Авдей сунул голые ноги в валенки, и по тому, как на лице его невольно проступила хоть и скупая, но все же заметно радостная улыбка, Варваре стало понятно: Бог его знает с каких времен не бывали у Авдея ноги в тепле. Вместо пиджака была на нем поношенная, истертая почти до прозрачности фуфайка, но без рукавов, а сразу под фуфайкой-безрукавкой – нательная рубаха.

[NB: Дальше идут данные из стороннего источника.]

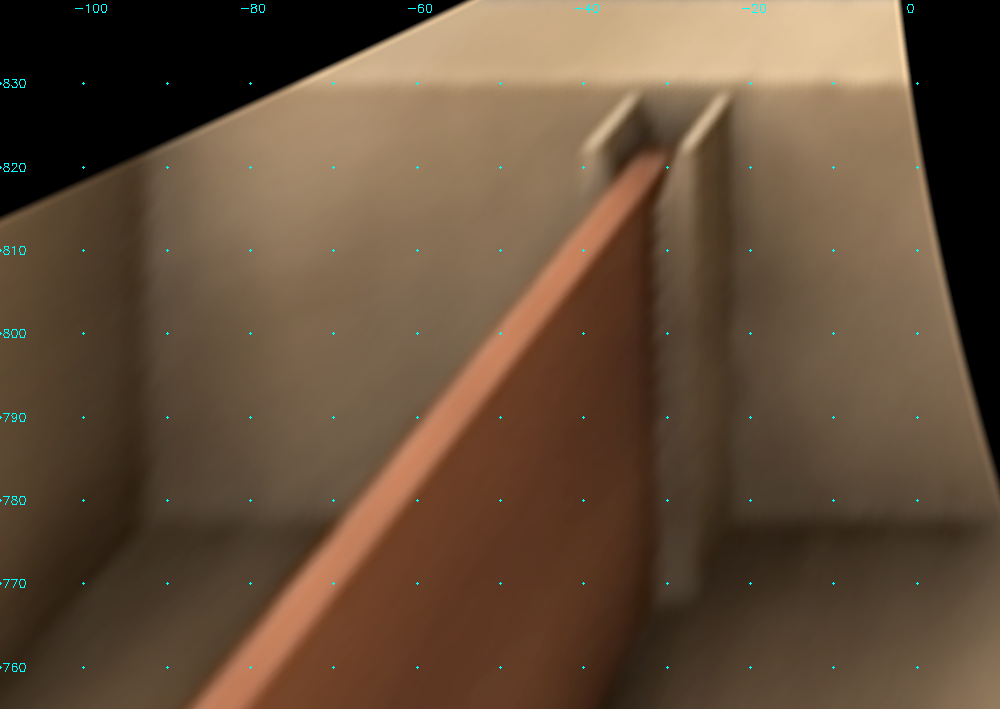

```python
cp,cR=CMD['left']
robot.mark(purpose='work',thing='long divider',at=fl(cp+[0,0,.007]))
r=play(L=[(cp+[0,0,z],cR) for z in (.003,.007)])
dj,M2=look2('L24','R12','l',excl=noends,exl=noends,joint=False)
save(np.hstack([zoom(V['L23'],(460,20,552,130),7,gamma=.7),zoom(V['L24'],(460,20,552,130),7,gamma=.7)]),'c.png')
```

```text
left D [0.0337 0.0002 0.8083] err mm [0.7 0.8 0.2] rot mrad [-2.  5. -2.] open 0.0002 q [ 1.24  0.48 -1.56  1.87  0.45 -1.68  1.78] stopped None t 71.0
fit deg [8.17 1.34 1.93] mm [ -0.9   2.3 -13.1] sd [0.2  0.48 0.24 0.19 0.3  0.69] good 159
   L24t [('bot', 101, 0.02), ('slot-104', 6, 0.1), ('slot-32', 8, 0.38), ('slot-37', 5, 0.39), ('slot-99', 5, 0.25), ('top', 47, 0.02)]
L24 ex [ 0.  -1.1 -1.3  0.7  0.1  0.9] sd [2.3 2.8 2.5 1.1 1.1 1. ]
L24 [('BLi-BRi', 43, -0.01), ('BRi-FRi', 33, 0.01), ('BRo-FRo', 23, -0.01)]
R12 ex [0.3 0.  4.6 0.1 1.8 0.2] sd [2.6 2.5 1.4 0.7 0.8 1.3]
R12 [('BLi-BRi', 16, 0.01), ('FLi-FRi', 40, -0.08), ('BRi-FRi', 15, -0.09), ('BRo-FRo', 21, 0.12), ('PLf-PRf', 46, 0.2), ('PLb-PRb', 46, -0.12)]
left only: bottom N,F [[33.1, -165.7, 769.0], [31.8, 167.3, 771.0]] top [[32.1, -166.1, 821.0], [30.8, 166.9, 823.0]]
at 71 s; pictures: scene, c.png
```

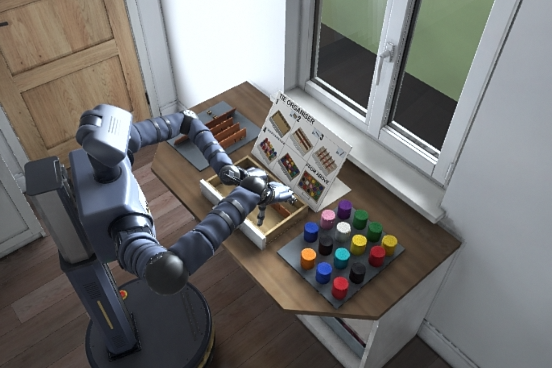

Пожалуй, только одни брюки галифе выглядели на Авдее поприличней, но и они порядком поблескивали глянцем на затертых местах.
– Вот что мы сейчас сделаем… я сейчас к отцу, к матери сбегаю… хотя нет, не то… – будто разговаривая сама с собой, забормотала Варвара. – Поля! – прокричала она, хотя Поля была тут, рядом, – Поля, быстренько к дедушке с бабушкой, да и Зоя там, скажи… ну, сама знаешь, что сказать… а я… я первым делом пойду баню затоплю… как, Авдей, помоешься с дороги?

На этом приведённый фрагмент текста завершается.